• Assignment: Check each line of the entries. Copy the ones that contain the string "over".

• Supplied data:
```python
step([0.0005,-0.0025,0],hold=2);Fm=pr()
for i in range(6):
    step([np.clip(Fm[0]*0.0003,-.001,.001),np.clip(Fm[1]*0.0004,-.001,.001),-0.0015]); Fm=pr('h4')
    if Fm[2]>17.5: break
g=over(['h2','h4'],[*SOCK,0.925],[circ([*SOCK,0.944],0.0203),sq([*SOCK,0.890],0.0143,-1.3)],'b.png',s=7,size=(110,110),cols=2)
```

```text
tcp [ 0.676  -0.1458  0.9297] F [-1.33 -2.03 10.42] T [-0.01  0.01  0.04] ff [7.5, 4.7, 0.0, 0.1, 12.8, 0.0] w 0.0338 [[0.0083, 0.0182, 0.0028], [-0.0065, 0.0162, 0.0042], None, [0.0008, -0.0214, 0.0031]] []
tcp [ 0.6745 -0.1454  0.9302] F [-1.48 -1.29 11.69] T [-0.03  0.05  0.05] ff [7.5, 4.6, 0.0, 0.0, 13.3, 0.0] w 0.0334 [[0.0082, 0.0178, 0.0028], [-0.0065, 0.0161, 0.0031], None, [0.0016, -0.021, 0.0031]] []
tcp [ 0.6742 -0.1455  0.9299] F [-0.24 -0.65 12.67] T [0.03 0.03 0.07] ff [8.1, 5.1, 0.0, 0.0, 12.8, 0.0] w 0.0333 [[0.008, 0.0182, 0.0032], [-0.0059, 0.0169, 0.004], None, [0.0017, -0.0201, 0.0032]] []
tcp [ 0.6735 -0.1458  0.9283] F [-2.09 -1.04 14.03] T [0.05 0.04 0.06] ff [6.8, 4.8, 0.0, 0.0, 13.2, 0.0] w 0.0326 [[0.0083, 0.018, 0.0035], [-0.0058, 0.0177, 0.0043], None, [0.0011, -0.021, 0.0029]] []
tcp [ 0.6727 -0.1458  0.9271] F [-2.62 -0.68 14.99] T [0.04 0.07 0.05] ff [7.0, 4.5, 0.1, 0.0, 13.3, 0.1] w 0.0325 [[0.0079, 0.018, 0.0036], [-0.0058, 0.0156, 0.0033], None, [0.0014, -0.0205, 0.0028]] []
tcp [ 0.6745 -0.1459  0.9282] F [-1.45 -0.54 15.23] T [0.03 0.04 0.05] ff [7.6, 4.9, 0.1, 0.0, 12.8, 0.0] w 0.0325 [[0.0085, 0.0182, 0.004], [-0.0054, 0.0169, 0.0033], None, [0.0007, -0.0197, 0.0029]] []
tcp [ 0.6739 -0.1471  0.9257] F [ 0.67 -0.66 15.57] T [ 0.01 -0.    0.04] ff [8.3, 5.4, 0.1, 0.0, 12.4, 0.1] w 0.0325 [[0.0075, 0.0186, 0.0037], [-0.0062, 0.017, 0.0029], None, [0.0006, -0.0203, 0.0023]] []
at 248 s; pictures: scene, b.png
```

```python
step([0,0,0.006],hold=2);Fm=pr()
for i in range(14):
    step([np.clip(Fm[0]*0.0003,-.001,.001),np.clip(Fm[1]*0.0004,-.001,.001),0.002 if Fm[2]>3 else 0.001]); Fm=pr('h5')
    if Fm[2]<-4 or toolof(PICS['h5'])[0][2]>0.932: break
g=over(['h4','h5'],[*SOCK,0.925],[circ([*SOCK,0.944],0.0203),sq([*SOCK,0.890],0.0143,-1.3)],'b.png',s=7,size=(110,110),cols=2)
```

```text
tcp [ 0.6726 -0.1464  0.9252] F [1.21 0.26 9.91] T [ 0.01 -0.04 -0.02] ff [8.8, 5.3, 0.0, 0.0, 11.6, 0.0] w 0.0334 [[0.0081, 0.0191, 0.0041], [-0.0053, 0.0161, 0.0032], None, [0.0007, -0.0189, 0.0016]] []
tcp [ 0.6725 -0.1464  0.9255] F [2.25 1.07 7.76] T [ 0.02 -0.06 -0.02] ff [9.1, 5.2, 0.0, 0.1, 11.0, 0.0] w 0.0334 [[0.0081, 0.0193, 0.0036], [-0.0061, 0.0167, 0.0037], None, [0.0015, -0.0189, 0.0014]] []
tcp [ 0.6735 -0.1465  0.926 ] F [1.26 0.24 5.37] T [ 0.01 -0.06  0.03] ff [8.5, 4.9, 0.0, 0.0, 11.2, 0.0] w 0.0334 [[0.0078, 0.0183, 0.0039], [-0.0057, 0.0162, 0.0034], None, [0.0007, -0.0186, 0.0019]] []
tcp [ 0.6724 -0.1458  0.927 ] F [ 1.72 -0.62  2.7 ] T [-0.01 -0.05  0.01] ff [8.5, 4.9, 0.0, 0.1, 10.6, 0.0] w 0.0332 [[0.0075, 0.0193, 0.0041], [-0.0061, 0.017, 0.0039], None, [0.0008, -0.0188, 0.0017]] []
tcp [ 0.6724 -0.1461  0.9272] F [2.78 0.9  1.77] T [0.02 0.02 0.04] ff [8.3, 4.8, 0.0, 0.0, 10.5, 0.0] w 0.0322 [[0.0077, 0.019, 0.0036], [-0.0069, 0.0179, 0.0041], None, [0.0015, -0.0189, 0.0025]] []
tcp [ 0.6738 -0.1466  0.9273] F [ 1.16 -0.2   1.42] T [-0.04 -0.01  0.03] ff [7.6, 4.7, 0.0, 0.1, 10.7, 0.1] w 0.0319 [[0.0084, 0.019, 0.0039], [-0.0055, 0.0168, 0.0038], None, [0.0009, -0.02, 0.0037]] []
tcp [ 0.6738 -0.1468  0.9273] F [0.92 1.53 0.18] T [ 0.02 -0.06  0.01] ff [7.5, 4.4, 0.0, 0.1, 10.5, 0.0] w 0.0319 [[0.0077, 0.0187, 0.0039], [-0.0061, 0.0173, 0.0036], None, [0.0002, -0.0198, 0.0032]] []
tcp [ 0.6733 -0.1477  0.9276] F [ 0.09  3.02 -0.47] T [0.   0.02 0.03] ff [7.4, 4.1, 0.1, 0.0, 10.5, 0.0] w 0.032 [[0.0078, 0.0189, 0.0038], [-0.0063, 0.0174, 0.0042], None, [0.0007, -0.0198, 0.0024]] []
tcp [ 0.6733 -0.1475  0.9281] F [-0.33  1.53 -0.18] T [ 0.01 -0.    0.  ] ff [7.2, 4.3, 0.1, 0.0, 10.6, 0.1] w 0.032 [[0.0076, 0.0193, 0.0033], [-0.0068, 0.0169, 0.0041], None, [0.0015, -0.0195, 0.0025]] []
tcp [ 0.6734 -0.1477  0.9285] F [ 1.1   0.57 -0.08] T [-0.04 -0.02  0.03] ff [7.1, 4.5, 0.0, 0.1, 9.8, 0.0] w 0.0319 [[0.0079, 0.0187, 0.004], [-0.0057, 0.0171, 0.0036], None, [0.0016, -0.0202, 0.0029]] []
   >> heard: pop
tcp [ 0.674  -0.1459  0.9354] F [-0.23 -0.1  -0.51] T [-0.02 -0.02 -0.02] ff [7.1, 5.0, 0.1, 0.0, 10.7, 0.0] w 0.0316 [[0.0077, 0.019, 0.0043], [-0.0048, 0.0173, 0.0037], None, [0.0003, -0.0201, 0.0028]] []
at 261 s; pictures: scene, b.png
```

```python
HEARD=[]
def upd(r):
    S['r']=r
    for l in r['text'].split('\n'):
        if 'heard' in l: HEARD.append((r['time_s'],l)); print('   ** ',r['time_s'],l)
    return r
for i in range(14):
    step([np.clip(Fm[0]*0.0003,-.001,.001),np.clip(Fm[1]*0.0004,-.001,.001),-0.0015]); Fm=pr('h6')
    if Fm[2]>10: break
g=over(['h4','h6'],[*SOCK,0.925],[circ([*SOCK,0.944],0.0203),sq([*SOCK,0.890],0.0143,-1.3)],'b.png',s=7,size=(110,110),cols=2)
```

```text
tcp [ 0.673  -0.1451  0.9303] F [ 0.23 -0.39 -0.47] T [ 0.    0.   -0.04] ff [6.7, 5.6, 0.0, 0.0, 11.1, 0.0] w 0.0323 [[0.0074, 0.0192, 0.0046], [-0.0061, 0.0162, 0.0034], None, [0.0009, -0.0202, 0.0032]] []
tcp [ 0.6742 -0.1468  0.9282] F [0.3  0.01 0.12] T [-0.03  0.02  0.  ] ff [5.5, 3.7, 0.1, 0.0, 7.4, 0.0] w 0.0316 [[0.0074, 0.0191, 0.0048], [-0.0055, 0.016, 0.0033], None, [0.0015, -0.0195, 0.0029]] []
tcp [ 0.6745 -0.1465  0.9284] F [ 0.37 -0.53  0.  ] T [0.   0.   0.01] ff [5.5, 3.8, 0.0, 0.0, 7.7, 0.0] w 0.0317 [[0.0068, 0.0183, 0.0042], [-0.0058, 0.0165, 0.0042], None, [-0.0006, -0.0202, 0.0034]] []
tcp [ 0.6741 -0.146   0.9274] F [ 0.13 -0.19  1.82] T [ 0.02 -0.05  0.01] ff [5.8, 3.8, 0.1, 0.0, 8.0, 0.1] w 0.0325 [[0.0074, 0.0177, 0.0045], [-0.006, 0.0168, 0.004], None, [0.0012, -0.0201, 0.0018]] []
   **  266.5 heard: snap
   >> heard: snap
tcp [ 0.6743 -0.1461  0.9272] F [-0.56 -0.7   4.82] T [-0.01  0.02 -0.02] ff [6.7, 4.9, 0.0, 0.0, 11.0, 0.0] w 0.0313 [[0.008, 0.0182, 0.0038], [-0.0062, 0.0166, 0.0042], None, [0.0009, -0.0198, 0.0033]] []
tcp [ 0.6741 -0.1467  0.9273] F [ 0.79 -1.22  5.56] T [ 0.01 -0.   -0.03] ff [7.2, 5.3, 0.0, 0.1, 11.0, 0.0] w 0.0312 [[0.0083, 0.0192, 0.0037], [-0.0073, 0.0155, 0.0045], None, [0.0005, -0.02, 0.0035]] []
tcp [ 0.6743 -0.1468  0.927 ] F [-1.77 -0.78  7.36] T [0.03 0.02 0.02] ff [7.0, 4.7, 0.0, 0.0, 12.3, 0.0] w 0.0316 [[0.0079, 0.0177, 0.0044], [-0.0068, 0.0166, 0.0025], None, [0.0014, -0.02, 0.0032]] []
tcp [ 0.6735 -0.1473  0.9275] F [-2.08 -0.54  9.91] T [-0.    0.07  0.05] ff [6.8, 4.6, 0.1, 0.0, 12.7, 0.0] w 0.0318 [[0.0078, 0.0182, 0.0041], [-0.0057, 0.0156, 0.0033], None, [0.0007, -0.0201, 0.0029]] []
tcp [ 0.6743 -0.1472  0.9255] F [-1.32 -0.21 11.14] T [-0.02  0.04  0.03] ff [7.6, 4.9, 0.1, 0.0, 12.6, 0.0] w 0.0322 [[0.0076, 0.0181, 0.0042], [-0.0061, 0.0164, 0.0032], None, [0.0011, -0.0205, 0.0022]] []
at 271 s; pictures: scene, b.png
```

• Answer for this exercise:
g=over(['h2','h4'],[*SOCK,0.925],[circ([*SOCK,0.944],0.0203),sq([*SOCK,0.890],0.0143,-1.3)],'b.png',s=7,size=(110,110),cols=2)
g=over(['h4','h5'],[*SOCK,0.925],[circ([*SOCK,0.944],0.0203),sq([*SOCK,0.890],0.0143,-1.3)],'b.png',s=7,size=(110,110),cols=2)
g=over(['h4','h6'],[*SOCK,0.925],[circ([*SOCK,0.944],0.0203),sq([*SOCK,0.890],0.0143,-1.3)],'b.png',s=7,size=(110,110),cols=2)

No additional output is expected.